You can lead a horse to water, but you can’t make it drink. At least, that’s what I always heard.

Apparently when United States Congressmen and senior federal and state officials were growing up, they heard that aphorism expressed as “lead a horse to water and bribe it to drink.” With a $900 billion dollar omnibus spending bill on the way to the President’s desk as of the writing of this article, the U.S. is about to pass its second largest stimulus bill ever, second only to the CARES Act passed back in March. Since the Coronavirus pandemic hit US shores in March, the federal government has thrown more money at pandemic relief (in inflation adjusted dollars) than the entirety of spending for the Interstate Highway Program, the Panama Canal, and the First World War. With around $3 billion between the recent omnibus bill and the Coronavirus Aid, Relief and Economic Security (CARES) Act, Coronavirus relief has accounted for a government expenditure equivalent to 3/4 of the total cost of US involvement in World War Two.

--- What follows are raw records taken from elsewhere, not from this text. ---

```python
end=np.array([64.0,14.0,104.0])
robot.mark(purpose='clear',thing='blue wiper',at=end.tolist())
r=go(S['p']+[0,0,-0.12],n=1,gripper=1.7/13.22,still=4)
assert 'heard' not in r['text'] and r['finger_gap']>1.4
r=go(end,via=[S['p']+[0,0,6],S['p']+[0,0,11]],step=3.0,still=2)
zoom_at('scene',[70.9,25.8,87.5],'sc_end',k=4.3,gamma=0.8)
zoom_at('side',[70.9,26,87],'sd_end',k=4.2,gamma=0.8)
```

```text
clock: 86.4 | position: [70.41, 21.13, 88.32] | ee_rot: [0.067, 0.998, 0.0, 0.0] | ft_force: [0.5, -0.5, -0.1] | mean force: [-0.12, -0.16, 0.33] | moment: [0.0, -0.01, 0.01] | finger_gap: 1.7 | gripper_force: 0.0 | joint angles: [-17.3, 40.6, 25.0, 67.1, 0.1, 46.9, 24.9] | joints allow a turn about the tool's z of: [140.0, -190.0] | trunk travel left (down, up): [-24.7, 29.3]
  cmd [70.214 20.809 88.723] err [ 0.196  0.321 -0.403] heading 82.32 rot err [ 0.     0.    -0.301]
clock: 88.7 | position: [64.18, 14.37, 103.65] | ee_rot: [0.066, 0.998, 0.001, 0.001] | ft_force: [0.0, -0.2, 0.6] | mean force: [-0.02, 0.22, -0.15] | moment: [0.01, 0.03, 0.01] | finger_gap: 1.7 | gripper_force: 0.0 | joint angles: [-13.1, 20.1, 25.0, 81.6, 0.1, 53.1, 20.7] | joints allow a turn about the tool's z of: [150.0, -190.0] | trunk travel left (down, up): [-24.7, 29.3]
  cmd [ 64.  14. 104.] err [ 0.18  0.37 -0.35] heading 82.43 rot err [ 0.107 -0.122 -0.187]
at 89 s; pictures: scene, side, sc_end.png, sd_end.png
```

In other words, there is a lot of “relief” money floating around. So much, in fact, that somewhere between 20% and 30% of all U.S. dollars currently in circulation were printed in the last year.

For this unprecedented bill on Uncle Sam’s tab, the everyday American has gained $1800 worth of direct aid and, if his employer filled out the labyrinthine paperwork required to receive a Paycheck Protection Program (PPP) loan, he might have kept his source of income in the event that his employer was forced to shutter.

In other words, in a time of extreme economic upheaval, the little guy is getting next to nothing. Juxtapose this with tax breaks and incentives, like the so-called “three-martini lunch” tax break that provides a write-off on business meals, it seems that the aim of targeted government relief is obvious. They want to, well, stimulate the economy.

Government policy is to attempt to get those who have money already to spend more of it, thus hopefully keeping businesses afloat and working class people on the payroll so that Congress won’t have the shell out more direct cash assistance to the working poor, a nigh-universally popular policy that they have nevertheless shunned like leprosy.

There’s only one problem with this approach. In order for stimulus to work as traditionally understood, the economy has to actually be open and people buying and selling, but in many US states, the economy is effectively shuttered. In many West Coast and Northeast states where governors have been particularly diligent in enforcing stay-at-home and lockdown orders, commerce has effectively ground to a halt. States like the famously-strict Michigan lost half a million jobs and tanked state GDP by more than 10%.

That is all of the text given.